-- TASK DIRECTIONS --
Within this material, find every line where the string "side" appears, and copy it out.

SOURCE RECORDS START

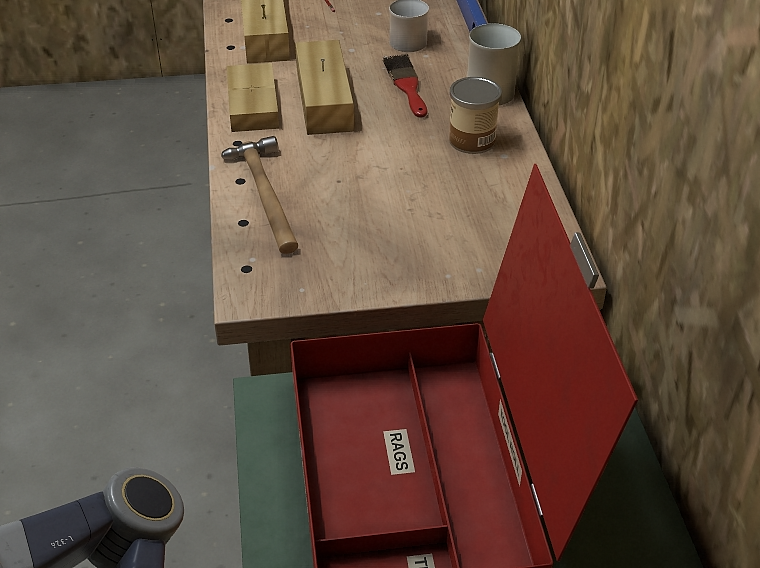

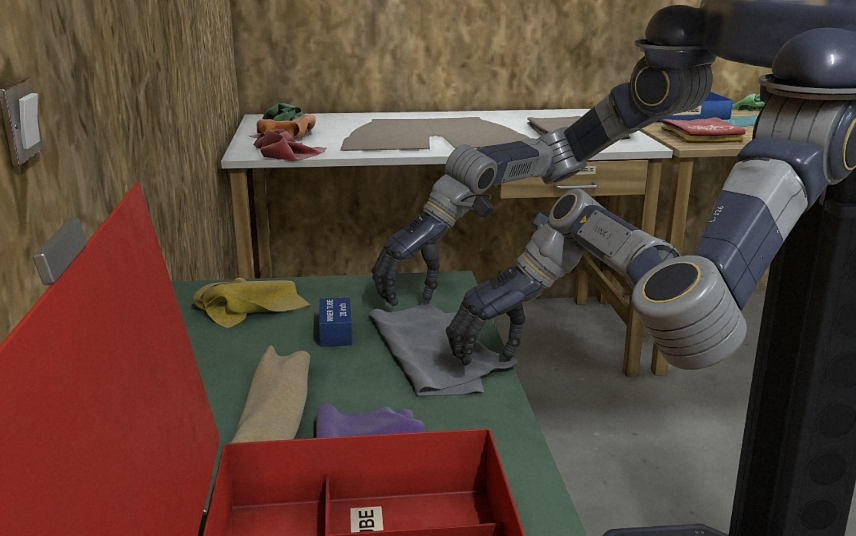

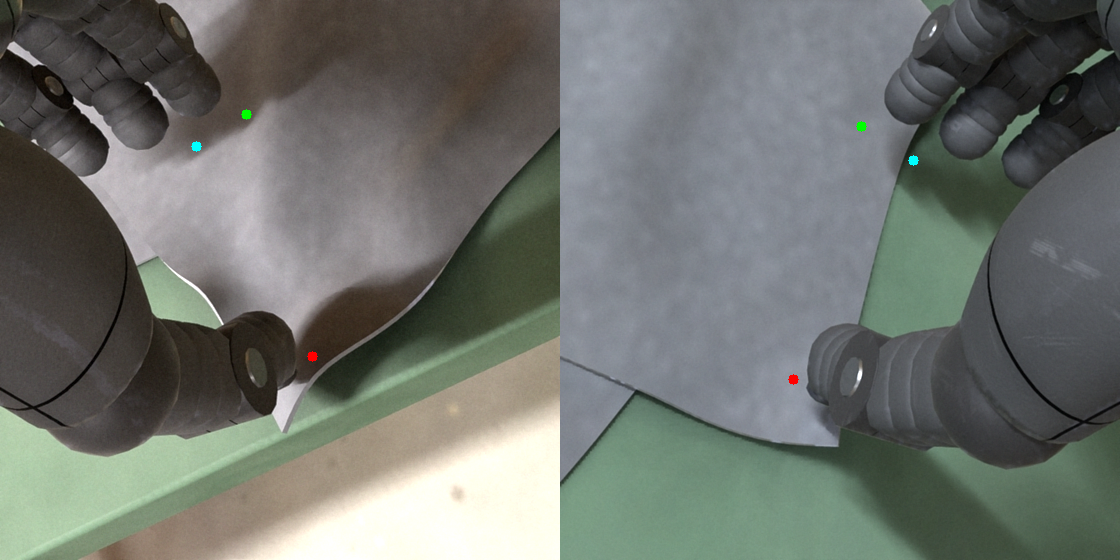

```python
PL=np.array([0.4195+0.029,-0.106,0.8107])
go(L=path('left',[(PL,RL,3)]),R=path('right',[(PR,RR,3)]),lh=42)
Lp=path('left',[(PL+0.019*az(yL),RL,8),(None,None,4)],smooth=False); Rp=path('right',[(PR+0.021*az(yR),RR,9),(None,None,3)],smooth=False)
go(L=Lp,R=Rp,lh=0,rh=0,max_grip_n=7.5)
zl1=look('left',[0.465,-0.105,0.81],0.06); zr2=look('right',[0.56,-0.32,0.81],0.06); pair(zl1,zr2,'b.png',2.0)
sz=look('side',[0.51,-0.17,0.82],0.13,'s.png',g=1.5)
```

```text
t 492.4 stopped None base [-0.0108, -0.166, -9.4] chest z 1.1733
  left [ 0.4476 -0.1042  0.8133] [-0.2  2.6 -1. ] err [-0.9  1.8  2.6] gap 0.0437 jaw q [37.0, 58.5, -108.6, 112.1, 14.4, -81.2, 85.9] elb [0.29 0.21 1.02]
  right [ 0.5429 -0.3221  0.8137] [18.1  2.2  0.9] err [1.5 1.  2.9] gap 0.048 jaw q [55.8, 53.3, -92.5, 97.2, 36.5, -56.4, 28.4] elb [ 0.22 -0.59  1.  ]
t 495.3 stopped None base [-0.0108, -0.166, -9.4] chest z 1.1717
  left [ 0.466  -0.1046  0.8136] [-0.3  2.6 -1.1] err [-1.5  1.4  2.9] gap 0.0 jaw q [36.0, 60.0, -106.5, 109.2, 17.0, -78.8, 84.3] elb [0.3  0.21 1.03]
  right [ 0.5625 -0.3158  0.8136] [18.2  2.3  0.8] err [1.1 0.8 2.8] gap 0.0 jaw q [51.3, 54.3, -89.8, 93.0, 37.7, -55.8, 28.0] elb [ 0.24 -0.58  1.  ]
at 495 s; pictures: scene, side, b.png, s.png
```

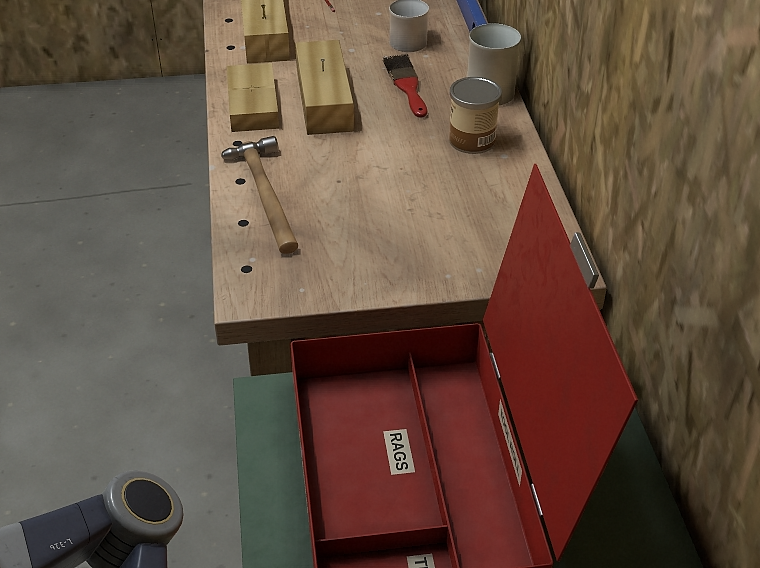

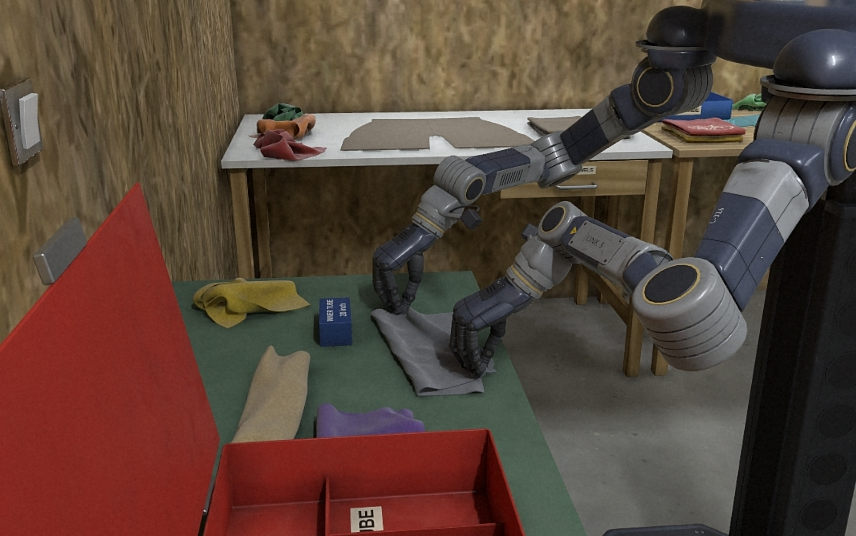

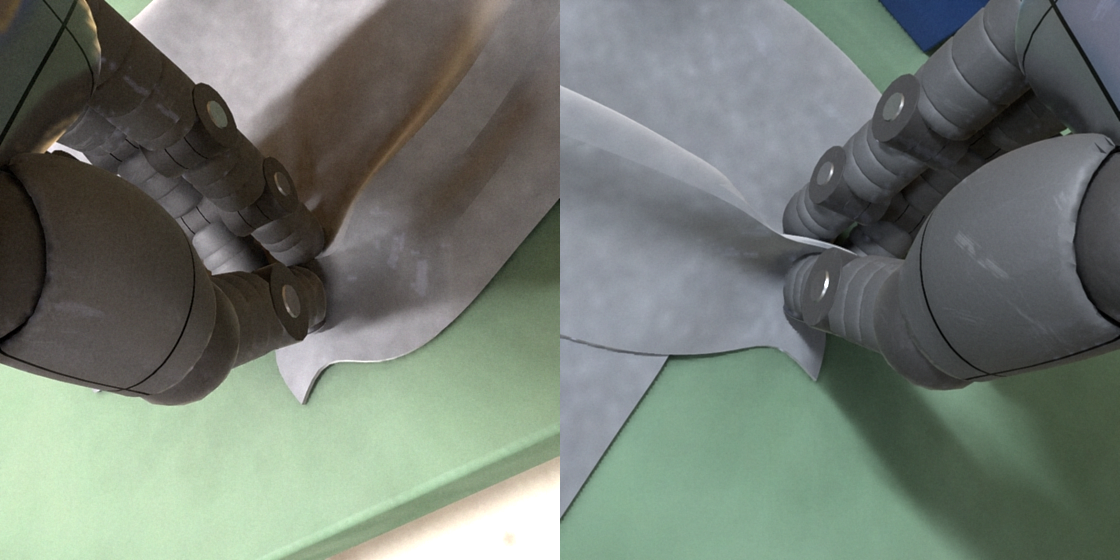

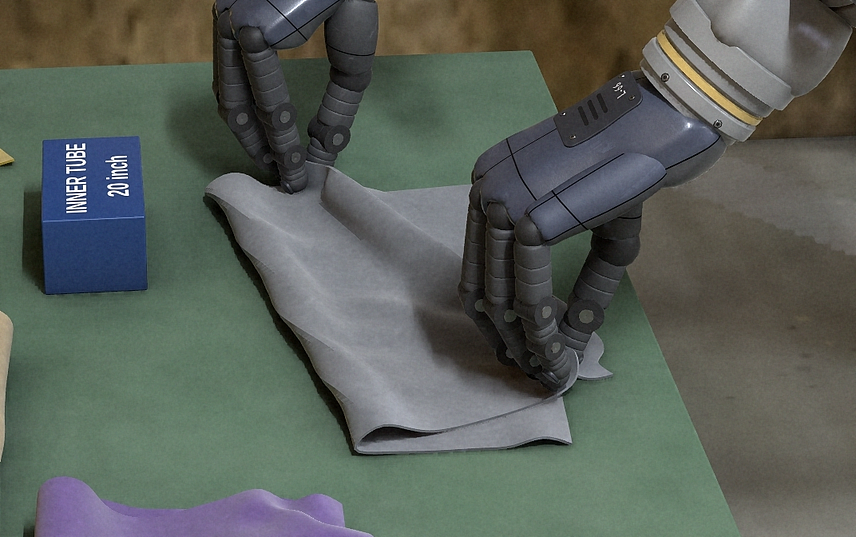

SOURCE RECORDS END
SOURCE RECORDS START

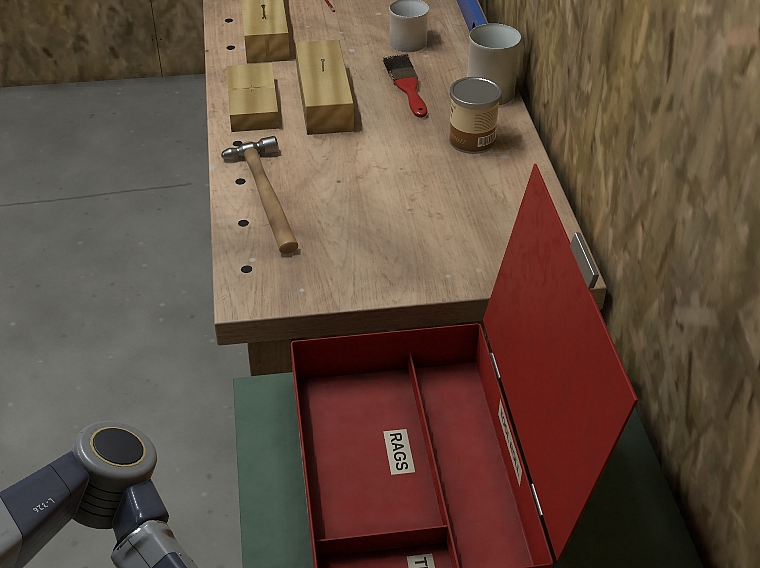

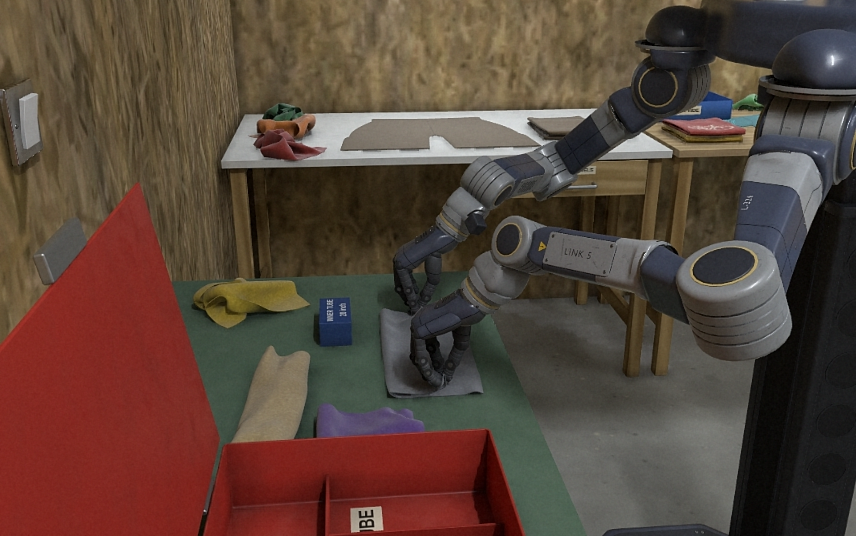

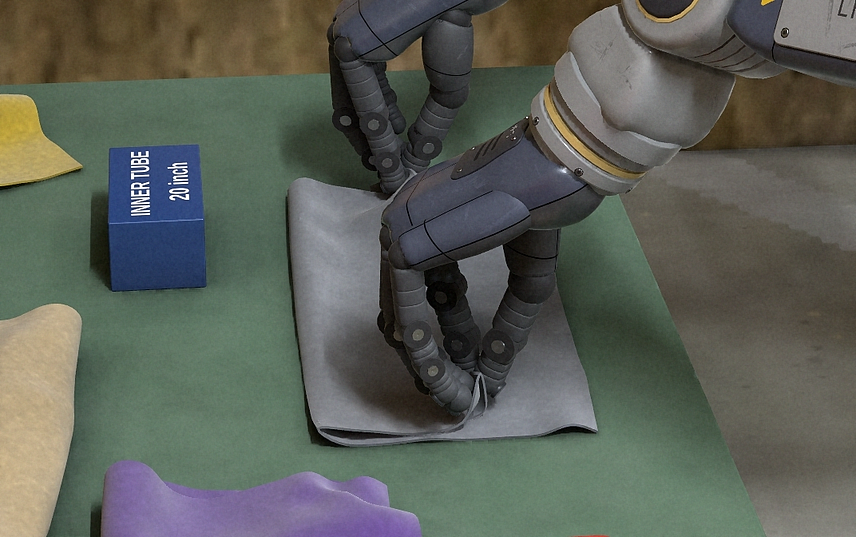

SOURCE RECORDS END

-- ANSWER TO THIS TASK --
sz=look('side',[0.51,-0.17,0.82],0.13,'s.png',g=1.5)
at 495 s; pictures: scene, side, b.png, s.png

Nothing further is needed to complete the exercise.